Q17. What is `List.copyOf`'s null behaviour and why?¶

List.copyOf(Collection) throws NullPointerException if any element is null. The Javadoc is explicit: the returned list "must not contain any null elements." This is a defensive-by-default choice — the JDK's modern immutable collection family (List.of, List.copyOf, Set.of, Set.copyOf, Map.of, Map.copyOf, Map.entry) all refuse nulls, both as elements and as keys/values.

The rationale: null is rarely intentional in a value-shaped collection, and silently storing one creates downstream NPEs far from the original error.
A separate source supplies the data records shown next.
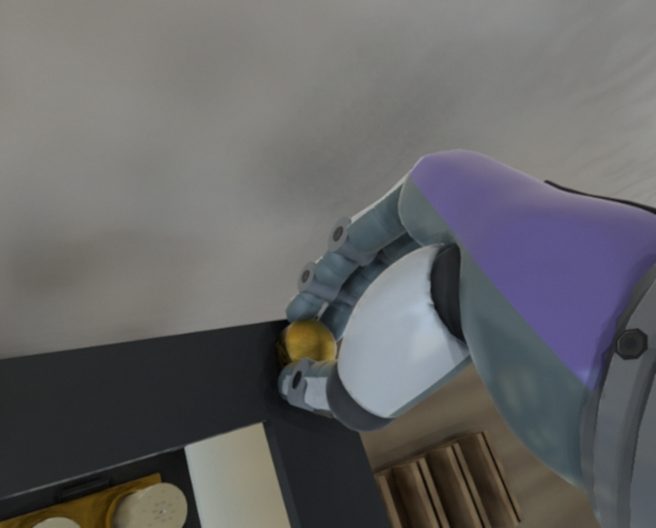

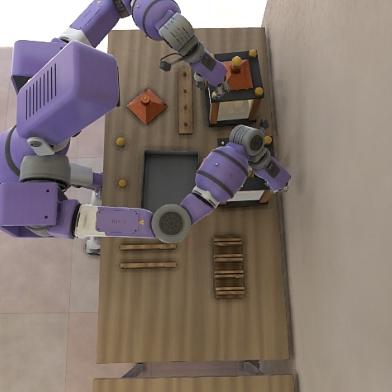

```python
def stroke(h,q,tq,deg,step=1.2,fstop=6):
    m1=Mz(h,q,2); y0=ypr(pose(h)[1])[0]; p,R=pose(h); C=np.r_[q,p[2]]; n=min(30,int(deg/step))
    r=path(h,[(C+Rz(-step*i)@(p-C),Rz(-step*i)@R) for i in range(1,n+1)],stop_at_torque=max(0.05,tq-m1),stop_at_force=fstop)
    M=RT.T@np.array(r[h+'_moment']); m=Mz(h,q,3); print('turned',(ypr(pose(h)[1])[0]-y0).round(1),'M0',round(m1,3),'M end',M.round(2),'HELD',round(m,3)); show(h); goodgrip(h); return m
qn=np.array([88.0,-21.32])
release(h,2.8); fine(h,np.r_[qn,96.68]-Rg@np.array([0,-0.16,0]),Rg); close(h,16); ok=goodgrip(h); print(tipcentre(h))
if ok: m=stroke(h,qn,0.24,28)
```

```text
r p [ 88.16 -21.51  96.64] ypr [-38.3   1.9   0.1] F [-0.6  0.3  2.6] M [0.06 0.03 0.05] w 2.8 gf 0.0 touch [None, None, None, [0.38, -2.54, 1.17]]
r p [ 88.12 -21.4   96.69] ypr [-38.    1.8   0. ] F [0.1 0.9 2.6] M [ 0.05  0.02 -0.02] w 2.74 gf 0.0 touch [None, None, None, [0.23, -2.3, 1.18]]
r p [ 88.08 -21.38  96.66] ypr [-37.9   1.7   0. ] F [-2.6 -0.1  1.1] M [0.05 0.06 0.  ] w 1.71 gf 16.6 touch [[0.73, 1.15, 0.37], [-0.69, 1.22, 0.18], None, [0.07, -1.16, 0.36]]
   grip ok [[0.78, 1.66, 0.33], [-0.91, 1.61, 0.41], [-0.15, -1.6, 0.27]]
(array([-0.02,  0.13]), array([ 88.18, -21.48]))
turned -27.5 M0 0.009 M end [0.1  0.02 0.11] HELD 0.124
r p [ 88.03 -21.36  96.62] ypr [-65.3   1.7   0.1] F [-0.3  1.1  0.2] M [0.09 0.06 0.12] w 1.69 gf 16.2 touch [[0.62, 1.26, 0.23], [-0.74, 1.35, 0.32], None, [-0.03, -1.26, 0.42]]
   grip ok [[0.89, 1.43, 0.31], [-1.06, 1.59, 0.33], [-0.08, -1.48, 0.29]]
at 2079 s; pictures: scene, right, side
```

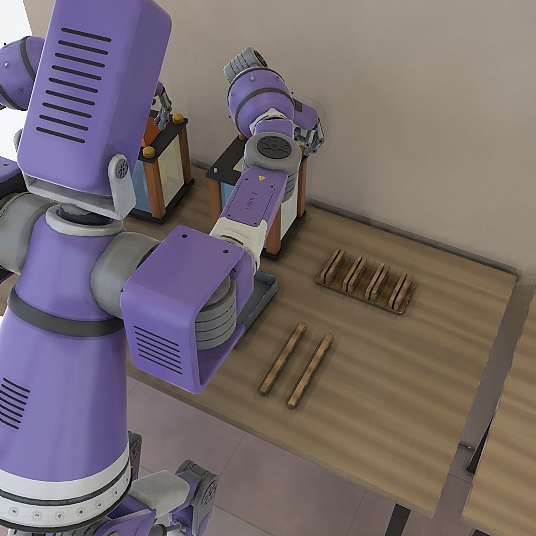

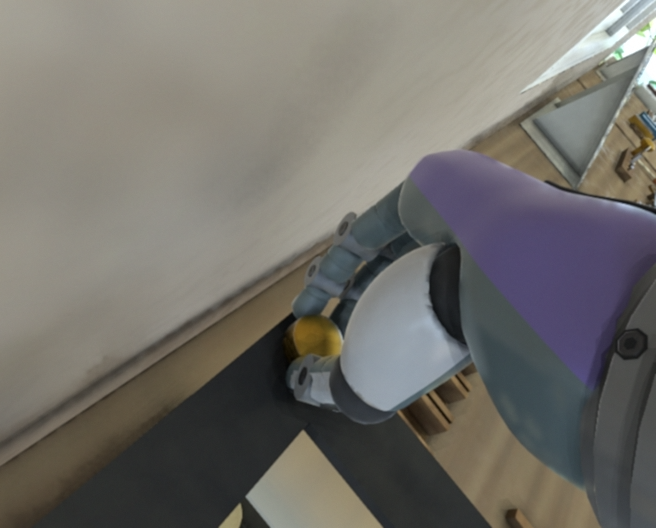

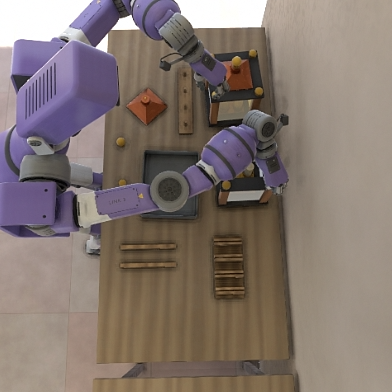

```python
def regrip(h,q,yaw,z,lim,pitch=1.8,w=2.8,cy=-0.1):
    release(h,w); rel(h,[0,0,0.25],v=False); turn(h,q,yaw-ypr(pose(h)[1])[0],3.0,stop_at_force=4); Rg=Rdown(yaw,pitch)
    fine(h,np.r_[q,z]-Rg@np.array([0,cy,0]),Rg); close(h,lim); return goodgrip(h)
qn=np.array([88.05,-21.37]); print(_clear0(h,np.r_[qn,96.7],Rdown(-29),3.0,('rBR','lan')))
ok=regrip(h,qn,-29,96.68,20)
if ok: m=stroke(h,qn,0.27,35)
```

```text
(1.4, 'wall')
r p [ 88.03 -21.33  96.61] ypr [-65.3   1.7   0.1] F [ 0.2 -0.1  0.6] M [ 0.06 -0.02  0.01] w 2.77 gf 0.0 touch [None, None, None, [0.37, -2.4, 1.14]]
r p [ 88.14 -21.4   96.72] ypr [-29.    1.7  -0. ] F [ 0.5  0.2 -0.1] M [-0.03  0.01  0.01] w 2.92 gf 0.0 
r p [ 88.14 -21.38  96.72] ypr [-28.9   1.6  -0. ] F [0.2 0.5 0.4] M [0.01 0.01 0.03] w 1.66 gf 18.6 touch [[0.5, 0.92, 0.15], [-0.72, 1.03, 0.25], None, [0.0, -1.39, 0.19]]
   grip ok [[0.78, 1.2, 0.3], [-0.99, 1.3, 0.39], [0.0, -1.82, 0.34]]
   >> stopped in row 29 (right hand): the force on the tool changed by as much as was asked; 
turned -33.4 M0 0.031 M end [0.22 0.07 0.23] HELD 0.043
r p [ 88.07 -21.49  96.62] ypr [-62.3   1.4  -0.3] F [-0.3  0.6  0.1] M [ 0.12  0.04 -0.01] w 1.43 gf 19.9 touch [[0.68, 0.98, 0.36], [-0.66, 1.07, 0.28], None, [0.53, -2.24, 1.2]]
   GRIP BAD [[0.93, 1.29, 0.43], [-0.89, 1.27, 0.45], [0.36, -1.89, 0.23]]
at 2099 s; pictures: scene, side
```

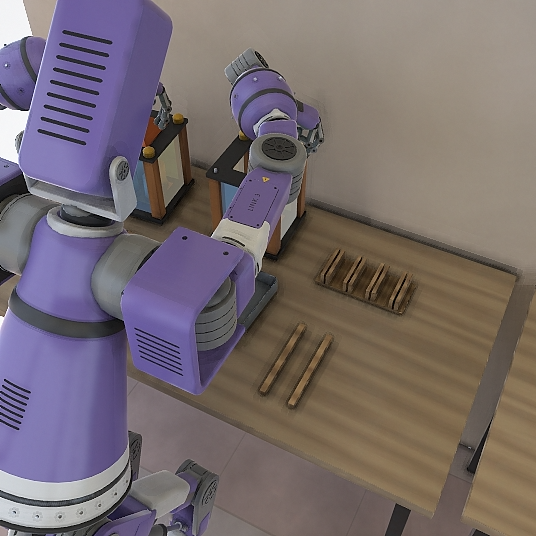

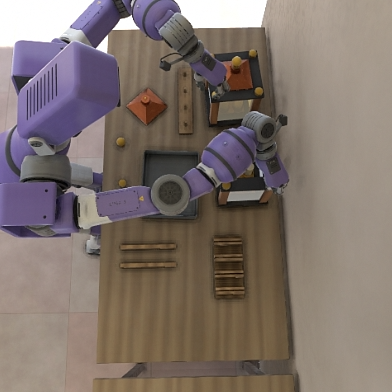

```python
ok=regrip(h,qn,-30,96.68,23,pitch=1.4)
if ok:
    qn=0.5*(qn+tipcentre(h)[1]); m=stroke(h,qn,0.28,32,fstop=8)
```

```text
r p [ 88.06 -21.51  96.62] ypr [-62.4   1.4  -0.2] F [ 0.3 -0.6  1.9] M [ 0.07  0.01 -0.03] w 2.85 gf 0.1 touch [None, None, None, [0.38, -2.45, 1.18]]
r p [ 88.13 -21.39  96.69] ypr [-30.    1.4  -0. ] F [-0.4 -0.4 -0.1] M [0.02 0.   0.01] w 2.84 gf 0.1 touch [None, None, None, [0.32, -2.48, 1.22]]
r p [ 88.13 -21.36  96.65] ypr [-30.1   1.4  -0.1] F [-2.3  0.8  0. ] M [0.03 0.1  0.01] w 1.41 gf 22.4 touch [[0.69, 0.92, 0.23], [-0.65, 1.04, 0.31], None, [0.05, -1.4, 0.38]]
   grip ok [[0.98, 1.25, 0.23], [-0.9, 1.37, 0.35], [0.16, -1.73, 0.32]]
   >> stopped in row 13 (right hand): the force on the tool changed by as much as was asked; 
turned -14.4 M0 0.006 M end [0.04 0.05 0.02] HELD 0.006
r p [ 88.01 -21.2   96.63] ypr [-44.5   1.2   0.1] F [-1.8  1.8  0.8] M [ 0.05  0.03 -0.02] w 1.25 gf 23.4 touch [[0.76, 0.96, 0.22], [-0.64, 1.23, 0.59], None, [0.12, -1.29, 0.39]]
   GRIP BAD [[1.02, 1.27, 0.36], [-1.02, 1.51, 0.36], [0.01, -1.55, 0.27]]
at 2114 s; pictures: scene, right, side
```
Refusing at the boundary catches the bug at the moment of construction.

If you genuinely need nulls (e.g., a sparse list of optional entries), use a plain ArrayList wrapped in Collections.unmodifiableList, or Stream.toList() (which does allow nulls), or model the slots with Optional<T> instead.

Q18. How do you make an immutable class thread-safe?¶

If it's truly immutable — final class, final fields, no this escape from the constructor — it's already thread-safe. JLS §17.5 guarantees publication of final fields without any synchronization. You can pass the reference between threads through any channel and the contents will be correctly visible.
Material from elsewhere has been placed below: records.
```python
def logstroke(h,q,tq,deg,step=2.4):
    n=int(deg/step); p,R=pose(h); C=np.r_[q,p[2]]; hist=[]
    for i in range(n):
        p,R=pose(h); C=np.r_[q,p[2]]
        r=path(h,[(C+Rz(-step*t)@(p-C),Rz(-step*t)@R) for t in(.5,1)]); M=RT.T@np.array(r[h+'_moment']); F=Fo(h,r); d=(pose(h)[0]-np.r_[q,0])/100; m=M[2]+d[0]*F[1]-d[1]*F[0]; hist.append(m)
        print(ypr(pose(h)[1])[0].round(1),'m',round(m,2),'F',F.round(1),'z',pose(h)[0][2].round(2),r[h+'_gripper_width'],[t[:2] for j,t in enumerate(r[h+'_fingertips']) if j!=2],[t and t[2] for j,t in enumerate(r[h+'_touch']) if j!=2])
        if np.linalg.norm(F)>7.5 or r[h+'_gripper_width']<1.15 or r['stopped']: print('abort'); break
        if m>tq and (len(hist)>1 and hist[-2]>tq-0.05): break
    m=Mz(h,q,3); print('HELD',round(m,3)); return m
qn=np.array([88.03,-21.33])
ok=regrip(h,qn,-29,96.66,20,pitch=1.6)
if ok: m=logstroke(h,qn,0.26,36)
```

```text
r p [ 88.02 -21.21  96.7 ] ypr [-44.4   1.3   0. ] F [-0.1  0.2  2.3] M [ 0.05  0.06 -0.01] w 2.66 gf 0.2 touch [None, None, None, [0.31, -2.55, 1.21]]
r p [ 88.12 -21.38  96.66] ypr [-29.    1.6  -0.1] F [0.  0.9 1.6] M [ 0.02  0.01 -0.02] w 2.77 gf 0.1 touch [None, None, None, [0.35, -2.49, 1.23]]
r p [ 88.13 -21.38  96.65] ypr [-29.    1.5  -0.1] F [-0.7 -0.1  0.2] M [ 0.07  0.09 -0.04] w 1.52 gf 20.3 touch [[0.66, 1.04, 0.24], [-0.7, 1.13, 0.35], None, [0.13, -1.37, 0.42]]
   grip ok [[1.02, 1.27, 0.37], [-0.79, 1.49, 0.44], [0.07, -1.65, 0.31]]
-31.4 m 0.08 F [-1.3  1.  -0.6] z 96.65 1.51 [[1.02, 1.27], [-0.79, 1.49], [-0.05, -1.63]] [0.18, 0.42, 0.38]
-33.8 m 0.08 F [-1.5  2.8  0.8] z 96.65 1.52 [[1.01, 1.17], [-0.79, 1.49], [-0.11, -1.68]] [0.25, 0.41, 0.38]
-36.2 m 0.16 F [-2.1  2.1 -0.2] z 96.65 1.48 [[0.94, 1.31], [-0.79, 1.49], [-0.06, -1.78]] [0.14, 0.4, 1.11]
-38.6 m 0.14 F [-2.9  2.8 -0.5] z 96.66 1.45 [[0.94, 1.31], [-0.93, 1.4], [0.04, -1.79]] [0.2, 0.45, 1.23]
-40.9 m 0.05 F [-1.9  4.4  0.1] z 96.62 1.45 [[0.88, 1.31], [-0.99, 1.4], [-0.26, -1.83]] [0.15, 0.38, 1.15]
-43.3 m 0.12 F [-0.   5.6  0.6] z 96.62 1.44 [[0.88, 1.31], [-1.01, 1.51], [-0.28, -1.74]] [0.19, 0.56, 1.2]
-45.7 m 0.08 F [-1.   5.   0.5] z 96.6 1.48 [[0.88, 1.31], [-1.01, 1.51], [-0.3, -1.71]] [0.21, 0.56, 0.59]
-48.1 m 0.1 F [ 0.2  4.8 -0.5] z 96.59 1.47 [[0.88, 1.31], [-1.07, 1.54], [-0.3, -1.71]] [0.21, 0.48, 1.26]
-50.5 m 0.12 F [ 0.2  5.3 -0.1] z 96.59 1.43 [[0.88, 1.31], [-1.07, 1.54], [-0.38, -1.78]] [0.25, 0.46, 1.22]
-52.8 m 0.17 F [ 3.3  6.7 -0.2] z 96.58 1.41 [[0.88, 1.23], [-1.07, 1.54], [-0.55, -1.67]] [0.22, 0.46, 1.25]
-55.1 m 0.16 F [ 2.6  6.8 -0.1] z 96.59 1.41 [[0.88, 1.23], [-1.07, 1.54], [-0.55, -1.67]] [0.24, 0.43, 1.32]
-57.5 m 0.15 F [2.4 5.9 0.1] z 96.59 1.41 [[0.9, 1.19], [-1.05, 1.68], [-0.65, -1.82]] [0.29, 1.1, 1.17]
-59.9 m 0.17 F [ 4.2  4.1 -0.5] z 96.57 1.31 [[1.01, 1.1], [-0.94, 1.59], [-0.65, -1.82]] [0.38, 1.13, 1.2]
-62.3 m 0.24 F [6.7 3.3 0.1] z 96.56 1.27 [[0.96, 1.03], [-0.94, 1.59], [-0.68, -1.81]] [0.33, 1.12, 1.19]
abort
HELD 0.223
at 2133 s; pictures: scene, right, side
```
The remaining concern is publishing the reference itself. If you hold an immutable object in a non-volatile field, other threads may not immediately see updates to that field. The fix is to publish through AtomicReference, a volatile field, a synchronized block, or one of the other happens-before edges.

public final class Holder {
    private final AtomicReference<Snapshot> ref = new AtomicReference<>();
    public void publish(Snapshot s) { ref.set(s); }
    public Snapshot read()           { return ref.get(); }
}

Now both content visibility (from final fields in Snapshot) and reference visibility (from AtomicReference) are guaranteed.

Q19. What does Project Valhalla (JEP 401) change for immutability?¶

JEP 401 introduces value classes — a long-awaited Project Valhalla feature. A value class has no identity (no == between instances, no System.identityHashCode, no synchronized), all fields implicitly final, and can be flattened by the JVM into arrays and other objects.

For immutability, JEP 401 is the next chapter:

No allocation cost for short-lived values. Point lives in registers; Point[] is a flat array of [x, y, x, y, ...].
No defensive copy needed across method calls. A value class passed by value is the value; there's no shared reference to defend.
Stronger publication. No reference exists to publish; the value is visible by definition.

The forward-compatible advice: design with records today as if Valhalla were imminent. Most JDK immutables (Optional, LocalDate, Instant) are already marked @ValueBased in preparation. Code written with record syntax today should largely run unchanged under future value record semantics.

Q20. What is the strongest single change a team can make to improve immutability?¶

Pick one of two:

(a) Enable SpotBugs with EI_EXPOSE_REP and EI_EXPOSE_REP2 at error severity in CI. Those two rules catch the constructor-stores-reference and getter-returns-reference bugs — the two most common immutability mistakes — with no false positives in practice. Most teams find dozens of legitimate findings the first time they enable it.

(b) Adopt the team policy "new domain types are records or final with final fields; deviations are documented in code". The policy fits in two paragraphs in a CONVENTIONS.md, costs nothing per PR once the team internalises it, and converges the codebase on immutable defaults over six to twelve months.

If you can do only one, do (a). If you can do both, you also need an ArchUnit rule blocking java.util.Date from new domain code, and the migration is essentially complete.

Trap: "Train the team on immutability" without enforcement. Training fades; CI rules don't.

Use this list: rotate one question from each cluster — fundamentals (Q1, Q2), defensive copying (Q3, Q4, Q5, Q11), JMM and concurrency (Q6, Q7, Q9, Q10), modern Java (Q14, Q19), and judgement (Q12, Q15, Q20). Strong candidates apply immutability as a default with named exceptions, can quote JLS §17.5 from memory, and know when defensive copying is wasted effort versus when it's the only thing standing between the app and a silent data-loss bug.